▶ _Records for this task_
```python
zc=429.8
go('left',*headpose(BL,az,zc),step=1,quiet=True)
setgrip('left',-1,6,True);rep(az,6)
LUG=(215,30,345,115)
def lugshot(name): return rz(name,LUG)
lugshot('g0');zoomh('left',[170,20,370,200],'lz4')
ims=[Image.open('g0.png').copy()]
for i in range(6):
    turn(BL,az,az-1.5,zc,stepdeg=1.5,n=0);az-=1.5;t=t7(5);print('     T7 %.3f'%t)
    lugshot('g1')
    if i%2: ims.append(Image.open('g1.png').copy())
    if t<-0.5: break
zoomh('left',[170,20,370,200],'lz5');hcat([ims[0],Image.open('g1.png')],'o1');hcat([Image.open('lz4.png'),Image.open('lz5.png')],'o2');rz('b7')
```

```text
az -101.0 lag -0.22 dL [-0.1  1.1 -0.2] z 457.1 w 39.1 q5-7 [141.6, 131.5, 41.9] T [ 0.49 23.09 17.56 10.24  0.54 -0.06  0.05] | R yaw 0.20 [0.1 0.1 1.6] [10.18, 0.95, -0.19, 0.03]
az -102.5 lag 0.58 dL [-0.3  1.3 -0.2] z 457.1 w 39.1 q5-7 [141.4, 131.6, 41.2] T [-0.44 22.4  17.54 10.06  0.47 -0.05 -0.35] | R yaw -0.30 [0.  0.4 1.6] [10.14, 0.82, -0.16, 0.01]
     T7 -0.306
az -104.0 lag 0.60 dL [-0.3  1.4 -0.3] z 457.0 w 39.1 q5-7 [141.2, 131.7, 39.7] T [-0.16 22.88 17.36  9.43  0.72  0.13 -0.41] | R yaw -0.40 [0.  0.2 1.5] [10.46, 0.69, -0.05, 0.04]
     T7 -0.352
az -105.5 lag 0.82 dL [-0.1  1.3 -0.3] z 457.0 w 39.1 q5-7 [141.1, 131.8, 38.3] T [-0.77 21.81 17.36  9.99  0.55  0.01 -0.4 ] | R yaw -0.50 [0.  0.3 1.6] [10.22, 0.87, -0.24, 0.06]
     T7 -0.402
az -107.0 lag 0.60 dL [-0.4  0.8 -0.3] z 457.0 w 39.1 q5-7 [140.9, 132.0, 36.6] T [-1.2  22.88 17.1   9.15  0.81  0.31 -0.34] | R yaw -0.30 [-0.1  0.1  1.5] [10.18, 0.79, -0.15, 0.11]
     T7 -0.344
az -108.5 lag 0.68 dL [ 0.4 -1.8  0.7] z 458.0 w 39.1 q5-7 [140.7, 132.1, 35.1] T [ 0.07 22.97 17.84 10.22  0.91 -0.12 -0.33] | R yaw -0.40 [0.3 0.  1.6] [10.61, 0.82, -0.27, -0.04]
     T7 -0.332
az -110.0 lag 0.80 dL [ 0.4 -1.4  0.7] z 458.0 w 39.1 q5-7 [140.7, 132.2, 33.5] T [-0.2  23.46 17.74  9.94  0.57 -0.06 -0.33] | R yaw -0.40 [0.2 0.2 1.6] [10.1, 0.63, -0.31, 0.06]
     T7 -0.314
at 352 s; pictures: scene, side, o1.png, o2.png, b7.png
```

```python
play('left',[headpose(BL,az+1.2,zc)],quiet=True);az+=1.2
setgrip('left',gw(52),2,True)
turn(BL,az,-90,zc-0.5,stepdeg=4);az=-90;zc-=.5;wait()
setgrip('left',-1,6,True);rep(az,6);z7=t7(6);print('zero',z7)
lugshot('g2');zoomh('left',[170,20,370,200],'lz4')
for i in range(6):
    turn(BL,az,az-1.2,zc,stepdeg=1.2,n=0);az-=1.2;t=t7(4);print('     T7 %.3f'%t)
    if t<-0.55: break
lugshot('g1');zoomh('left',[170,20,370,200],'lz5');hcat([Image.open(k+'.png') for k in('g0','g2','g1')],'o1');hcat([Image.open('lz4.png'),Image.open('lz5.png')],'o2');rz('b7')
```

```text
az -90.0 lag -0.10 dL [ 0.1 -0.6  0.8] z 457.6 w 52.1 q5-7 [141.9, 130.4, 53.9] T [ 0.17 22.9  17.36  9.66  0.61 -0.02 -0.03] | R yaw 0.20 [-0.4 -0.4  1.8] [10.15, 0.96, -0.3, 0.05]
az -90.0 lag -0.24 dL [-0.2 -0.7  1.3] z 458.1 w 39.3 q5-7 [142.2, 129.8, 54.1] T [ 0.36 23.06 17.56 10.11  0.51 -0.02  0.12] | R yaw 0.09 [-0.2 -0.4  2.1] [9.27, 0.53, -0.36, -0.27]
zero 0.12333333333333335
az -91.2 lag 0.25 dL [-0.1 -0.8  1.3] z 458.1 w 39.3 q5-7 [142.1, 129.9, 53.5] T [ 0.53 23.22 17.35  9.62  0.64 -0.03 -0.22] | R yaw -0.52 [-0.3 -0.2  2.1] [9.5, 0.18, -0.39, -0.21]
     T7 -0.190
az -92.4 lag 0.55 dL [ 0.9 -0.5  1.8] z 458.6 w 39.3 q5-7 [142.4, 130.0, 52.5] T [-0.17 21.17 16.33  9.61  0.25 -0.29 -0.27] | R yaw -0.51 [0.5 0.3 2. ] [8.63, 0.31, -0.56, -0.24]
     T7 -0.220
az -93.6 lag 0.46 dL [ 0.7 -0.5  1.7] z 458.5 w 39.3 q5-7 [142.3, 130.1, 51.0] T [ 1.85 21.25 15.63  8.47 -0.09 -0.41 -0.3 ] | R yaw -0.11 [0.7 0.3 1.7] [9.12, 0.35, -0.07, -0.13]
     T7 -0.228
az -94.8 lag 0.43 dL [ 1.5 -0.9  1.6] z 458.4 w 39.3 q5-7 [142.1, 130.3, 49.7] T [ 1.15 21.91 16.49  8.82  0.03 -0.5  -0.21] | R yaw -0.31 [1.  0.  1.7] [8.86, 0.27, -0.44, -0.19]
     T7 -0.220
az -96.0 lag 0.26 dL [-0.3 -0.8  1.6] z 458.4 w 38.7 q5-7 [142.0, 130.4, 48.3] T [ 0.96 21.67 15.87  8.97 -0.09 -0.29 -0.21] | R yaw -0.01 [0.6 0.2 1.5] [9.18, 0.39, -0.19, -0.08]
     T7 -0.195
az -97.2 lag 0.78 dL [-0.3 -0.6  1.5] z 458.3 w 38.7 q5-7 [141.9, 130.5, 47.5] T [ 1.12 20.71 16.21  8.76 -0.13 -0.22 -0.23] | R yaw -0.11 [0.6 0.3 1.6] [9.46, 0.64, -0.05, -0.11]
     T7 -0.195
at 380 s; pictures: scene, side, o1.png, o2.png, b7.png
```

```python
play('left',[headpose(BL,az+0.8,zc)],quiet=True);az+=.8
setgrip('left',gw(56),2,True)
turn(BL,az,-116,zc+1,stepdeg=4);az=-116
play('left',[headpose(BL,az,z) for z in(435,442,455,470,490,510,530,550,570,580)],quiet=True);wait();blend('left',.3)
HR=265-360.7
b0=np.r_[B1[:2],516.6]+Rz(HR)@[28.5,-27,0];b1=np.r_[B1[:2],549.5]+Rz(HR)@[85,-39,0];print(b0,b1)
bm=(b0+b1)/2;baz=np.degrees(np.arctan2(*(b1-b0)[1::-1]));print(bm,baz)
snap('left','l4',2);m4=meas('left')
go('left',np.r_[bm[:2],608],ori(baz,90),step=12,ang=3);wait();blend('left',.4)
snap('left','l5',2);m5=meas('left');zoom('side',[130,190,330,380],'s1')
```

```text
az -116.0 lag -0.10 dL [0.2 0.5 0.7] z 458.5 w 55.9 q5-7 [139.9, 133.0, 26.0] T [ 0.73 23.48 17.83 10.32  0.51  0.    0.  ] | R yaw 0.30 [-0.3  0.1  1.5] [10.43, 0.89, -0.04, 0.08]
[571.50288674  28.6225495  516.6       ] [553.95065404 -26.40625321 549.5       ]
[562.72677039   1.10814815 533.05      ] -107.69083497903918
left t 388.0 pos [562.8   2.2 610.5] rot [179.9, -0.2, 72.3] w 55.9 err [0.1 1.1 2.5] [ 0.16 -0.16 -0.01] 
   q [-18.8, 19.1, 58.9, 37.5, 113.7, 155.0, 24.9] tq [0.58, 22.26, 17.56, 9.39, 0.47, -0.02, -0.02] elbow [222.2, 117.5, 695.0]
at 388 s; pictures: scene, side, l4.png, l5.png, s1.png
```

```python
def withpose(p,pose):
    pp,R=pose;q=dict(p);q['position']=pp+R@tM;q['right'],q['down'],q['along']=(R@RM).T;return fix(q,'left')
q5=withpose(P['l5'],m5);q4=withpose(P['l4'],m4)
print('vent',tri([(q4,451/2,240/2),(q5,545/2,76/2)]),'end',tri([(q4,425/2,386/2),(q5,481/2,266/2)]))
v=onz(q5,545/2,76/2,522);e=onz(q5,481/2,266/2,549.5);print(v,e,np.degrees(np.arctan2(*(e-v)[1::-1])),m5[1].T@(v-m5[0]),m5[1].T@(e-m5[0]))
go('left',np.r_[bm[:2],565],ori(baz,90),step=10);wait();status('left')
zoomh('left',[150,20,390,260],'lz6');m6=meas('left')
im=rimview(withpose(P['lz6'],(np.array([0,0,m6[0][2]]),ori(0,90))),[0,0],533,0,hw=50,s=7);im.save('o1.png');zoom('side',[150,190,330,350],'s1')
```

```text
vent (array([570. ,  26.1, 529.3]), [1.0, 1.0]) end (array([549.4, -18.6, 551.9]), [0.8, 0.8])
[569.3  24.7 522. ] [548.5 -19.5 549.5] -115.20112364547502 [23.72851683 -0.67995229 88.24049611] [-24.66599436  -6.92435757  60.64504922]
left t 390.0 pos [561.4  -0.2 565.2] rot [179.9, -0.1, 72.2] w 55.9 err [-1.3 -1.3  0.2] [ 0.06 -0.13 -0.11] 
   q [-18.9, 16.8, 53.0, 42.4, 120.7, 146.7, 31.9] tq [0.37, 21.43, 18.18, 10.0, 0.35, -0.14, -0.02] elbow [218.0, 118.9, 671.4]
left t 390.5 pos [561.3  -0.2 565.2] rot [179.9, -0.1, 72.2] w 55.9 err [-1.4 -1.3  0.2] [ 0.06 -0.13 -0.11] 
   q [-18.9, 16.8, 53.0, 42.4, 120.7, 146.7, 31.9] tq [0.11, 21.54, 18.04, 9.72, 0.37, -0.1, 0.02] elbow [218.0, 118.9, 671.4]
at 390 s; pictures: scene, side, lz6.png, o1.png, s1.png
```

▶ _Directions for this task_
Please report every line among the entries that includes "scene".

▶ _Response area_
at 352 s; pictures: scene, side, o1.png, o2.png, b7.png
at 380 s; pictures: scene, side, o1.png, o2.png, b7.png
at 388 s; pictures: scene, side, l4.png, l5.png, s1.png
at 390 s; pictures: scene, side, lz6.png, o1.png, s1.png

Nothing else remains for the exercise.